June Update: State Legislative Reform in 2018

In April, we provided a snapshot of rape kit reform across the country. Since then, many state legislatures have wrapped up for the year. Let’s take a look at how rape kit reform has fared across the country and which states are enacting Joyful Heart’s six pillars.

New Rape Kit Reform Laws

Governors have signed rape kit reform bills in 11 states, demonstrating broad support for reform.

  • Connecticut Public Act No. 18-83. This law requires a statewide rape kit tracking system to be created and also ensures sexual assault survivors can access information about the testing status of their rape kit.
  • Indiana Act No. 264Indiana will study the feasibility of a statewide rape kit tracking system under this new law.
  • Louisiana Act No. 354. With this law, the state created the Louisiana Sexual Assault Oversight Commission to recommend a standardized kit as well as statewide protocols for forensic medical examinations. The Attorney General is required to ensure the recommendations are implemented.
  • Maryland Chapter 429. This law requires the Maryland Sexual Assault Evidence Kit (SAEK) Policy and Funding Committee to make recommendations on the creation of a rape kit tracking system accessible to victims of sexual assault. The law also requires the committee to apply for federal funds to advance rape kit reform.
  • Massachusetts Chapter 69 of the Acts of 2018. This is a comprehensive law mandating an annual inventory of rape kits, the timely testing of newly collected rape kits, and the testing of backlogged kits. The new law also establishes a statewide tracking system and grants victims the right to know the testing status of their rape kit.
  • Minnesota S.F. No. 2863. This law grants victims the right to notification about their rape kit testing status, increases evidence retention protections, and strengthens requirements for submitting rape kits.
  • Missouri H.B. No. 1355. Under this law, law enforcement must retrieve rape kits from hospitals within 14 days and submit them to a lab for testing within 14 days of taking possession of the kit. Additionally, a rape kit tracking system will be created to follow kits from collection to disposition and allow survivors access to monitor the status of their kit.
  • New Hampshire S.B. 391. Under this bill, survivors would be informed of policies for kit collection and preservation upon written request, receive notice within 60 days of the kit’s planned disposal, and be able to expand the kit preservation period.
  • New York S7507C. The state health and mental hygiene budget for the 2018-2019 fiscal year expands the retention period for an unreported kit to 20 years and mandates victim notification in advance of planned kit destruction.
  • Oregon Chapter 55, (2018 Laws). This law requires the creation and implementation of a statewide tracking system. The system must track kits from collection throughout the criminal justice process, and allow sexual assault survivors anonymous access to track the status of their kit.
  • West Virginia Chapter 207, Acts, Regular Session, 2018. Under this law, the Sexual Assault Forensic Commission will establish best practice protocols for handling rape kits, including timeframes for submission and storage.

On the Governor’s Desk

Five more bills are awaiting a governor’s signature. We urge these governors to take action as soon as possible.

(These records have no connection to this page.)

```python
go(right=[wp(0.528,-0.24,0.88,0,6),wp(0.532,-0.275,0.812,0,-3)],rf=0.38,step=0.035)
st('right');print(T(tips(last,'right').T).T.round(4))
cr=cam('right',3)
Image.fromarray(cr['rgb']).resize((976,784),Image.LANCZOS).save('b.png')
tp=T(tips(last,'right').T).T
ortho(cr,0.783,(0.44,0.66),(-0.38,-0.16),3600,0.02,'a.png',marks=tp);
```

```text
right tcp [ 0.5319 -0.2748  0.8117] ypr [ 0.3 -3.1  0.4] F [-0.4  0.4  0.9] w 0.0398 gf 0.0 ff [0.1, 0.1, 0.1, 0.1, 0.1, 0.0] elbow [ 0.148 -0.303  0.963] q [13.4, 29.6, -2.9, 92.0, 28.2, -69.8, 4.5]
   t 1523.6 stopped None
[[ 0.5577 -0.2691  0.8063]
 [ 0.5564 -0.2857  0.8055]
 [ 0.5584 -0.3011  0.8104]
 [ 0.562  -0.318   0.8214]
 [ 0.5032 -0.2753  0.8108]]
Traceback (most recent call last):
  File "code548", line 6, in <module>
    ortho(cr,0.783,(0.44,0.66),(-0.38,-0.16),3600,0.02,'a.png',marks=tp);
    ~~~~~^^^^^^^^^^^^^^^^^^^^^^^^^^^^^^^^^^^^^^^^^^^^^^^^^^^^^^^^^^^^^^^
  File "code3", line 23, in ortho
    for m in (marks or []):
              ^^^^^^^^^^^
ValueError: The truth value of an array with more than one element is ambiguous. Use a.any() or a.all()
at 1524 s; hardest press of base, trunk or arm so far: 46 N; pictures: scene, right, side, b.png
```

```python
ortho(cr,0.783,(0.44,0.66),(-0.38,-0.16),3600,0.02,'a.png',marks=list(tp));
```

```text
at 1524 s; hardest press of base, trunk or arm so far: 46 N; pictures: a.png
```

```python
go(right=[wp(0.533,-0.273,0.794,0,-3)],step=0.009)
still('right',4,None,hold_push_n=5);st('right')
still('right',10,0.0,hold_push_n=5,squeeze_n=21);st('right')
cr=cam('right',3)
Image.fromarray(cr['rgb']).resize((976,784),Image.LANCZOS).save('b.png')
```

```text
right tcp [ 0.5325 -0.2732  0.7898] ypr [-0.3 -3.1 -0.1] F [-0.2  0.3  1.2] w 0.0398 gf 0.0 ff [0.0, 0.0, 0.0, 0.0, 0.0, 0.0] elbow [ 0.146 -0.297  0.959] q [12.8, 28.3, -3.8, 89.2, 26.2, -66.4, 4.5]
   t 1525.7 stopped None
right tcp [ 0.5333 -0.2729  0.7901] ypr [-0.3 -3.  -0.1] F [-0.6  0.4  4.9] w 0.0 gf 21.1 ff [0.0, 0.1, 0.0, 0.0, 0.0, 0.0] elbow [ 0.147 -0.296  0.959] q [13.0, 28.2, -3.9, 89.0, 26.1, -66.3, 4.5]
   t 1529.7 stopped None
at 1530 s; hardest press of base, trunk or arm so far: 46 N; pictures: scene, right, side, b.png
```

  • Alaska H.B. 31. This bill would require Alaska to conduct annual inventories, helping the state monitor progress on testing 3,484 untested kits identified through a one-time inventory in 2017.
  • Alaska S.B. 142. The Alaska capital budget bill allocates $2.75 million to test every rape kit in Alaska. This would be the state’s most significant investment in eliminating the backlog to date.
  • Hawai‘i H.B.2131. This bill would grant essential rights to sexual assault survivors, direct all counties to track rape kits, mandate kits be submitted to the lab and tested within specific deadlines, and establish annual reporting mechanisms to increase accountability and transparency in rape kit handling.
  • New York S.8977. This bill would establish a sexual assault victim bill of rights which would include the right to, upon request, be informed of the date and location at which the kit was analyzed, be informed whether there was a DNA match in the national database, and be notified at least 90 days before the expiration of the 20-year storage period.
  • North Carolina H.B. 945. This legislation would require the creation of a rape kit tracking system to track the 15,160 untested rape kits identified in a statewide inventory earlier this year. All newly collected kits would be tracked as well, and the bill would also allow survivors to access the system to monitor the location and testing status of their kit.

All over the country, supporters of rape kit reform are making a difference. Since January 2018, 44 rape kit reform bills have been introduced in 24 states. Our results this year make it clear reform is possible—and overdue. We’ll keep working with survivors, advocates, state legislators, agency leaders, labs, and law enforcement to continue offering a path to justice for thousands of sexual assault survivors in 2018 and beyond.